5. Peer-to-Peer Systems

Last but not least, there are national or international communities where individuals borrow and lend money. These P2P platforms are modern alternatives to a traditional paluwagan method mentioned above. Usually, they are accessible online and have an app to borrow money. They also allow users to invest and borrow money depending on their current goals.

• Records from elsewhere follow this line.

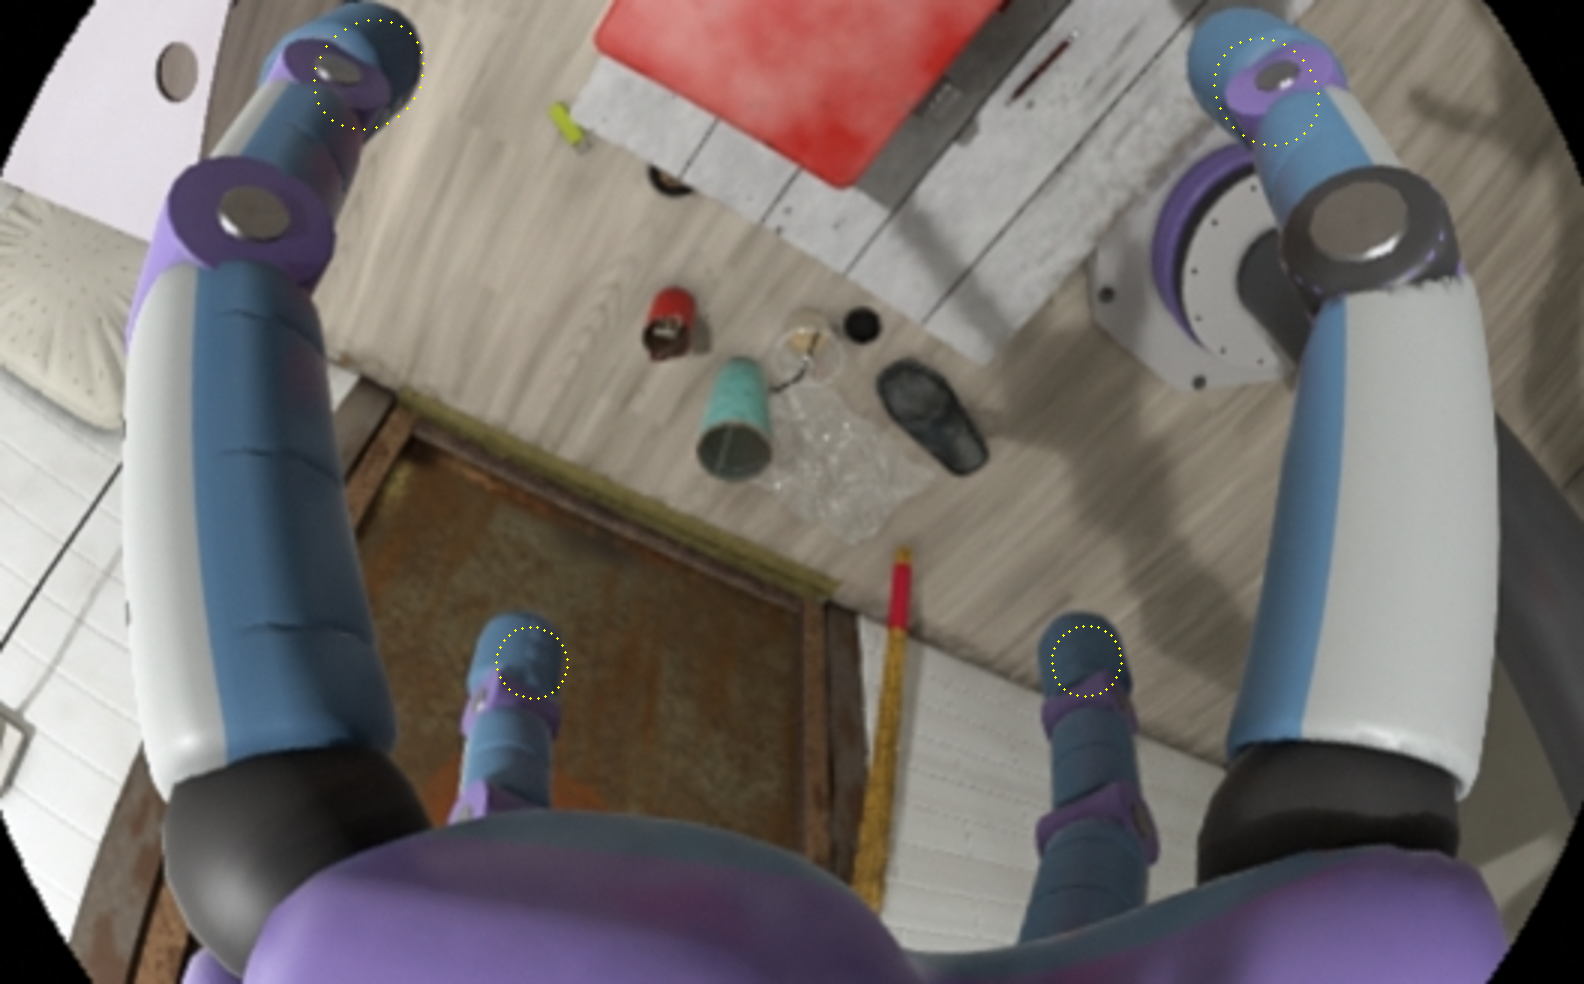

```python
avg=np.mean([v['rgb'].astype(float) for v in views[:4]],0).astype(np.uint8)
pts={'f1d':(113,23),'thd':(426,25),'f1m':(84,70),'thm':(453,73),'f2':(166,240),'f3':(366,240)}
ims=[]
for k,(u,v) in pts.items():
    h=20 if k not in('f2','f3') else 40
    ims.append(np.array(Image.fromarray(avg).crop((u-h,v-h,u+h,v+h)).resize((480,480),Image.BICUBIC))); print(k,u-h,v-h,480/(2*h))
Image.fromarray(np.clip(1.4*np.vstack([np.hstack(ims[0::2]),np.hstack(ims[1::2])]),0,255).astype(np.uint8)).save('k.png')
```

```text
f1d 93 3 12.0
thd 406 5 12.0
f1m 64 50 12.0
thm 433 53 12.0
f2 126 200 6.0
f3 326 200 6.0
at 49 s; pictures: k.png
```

The most popular P2P platforms in the Philippines are as follows:

  • BitBond;
  • Blend;
  • FundKo;
  • MoneyMatch;
  • UpLoan.

Apart from Filipino systems, there are international apps focused on peer-to-peer lending. For instance, these are Lending Club, Upstart, Funding Circle, Peerform, Prosper, and Kiva.

More Lending Options

Apart from traditional and alternative ways to borrow and lend money online or offline, there are more exotic approaches. They are less popular because of the extra requirements. Still, if you need the money and the aforementioned options don’t work, consider the next points:

  • Crowdfunding. If you have an idea of a cool project, consider running a crowdfunding campaign. In short, it helps to gather funds from hundreds and thousands of strangers for special rewards: early versions of your product, souvenirs, mentions, etc.
  • Loan sharks or 5-6. This is probably one of the best answers to the question “how can I borrow money fast?” But they are extremely risky. Loan sharks’ interest rate may exceed 10,000% APR — more than 27% per day!
  • Pawnshops. In the Philippines, this form is known as sangla. Pawnshops deliver instant cash for collateral — jewelry, tech devices, luxury items, etc. They have relatively low interest rates and don’t require docs. But it’s risky to pawn valuable things.
  • Work. Okay, it’s the most exotic alternative because it requires you to, well, work. Small freelance gigs, large projects, regular jobs — these options let you exchange your time and knowledge for money. Sounds good, right?
    While these options can be your last hope, be sure to try traditional and alternative ways before them.

Conclusion

Okay, we hope that this guide has answered the main question: “where can I borrow money online?”. It lists all basic and advanced ways of getting cash for your needs. Feel free to choose the most convenient option but also don’t forget about personal safety. Some ways like loan sharks may look cool but they may turn into big trouble. Thus, start your borrowing journey with thorough research of lenders. Good luck!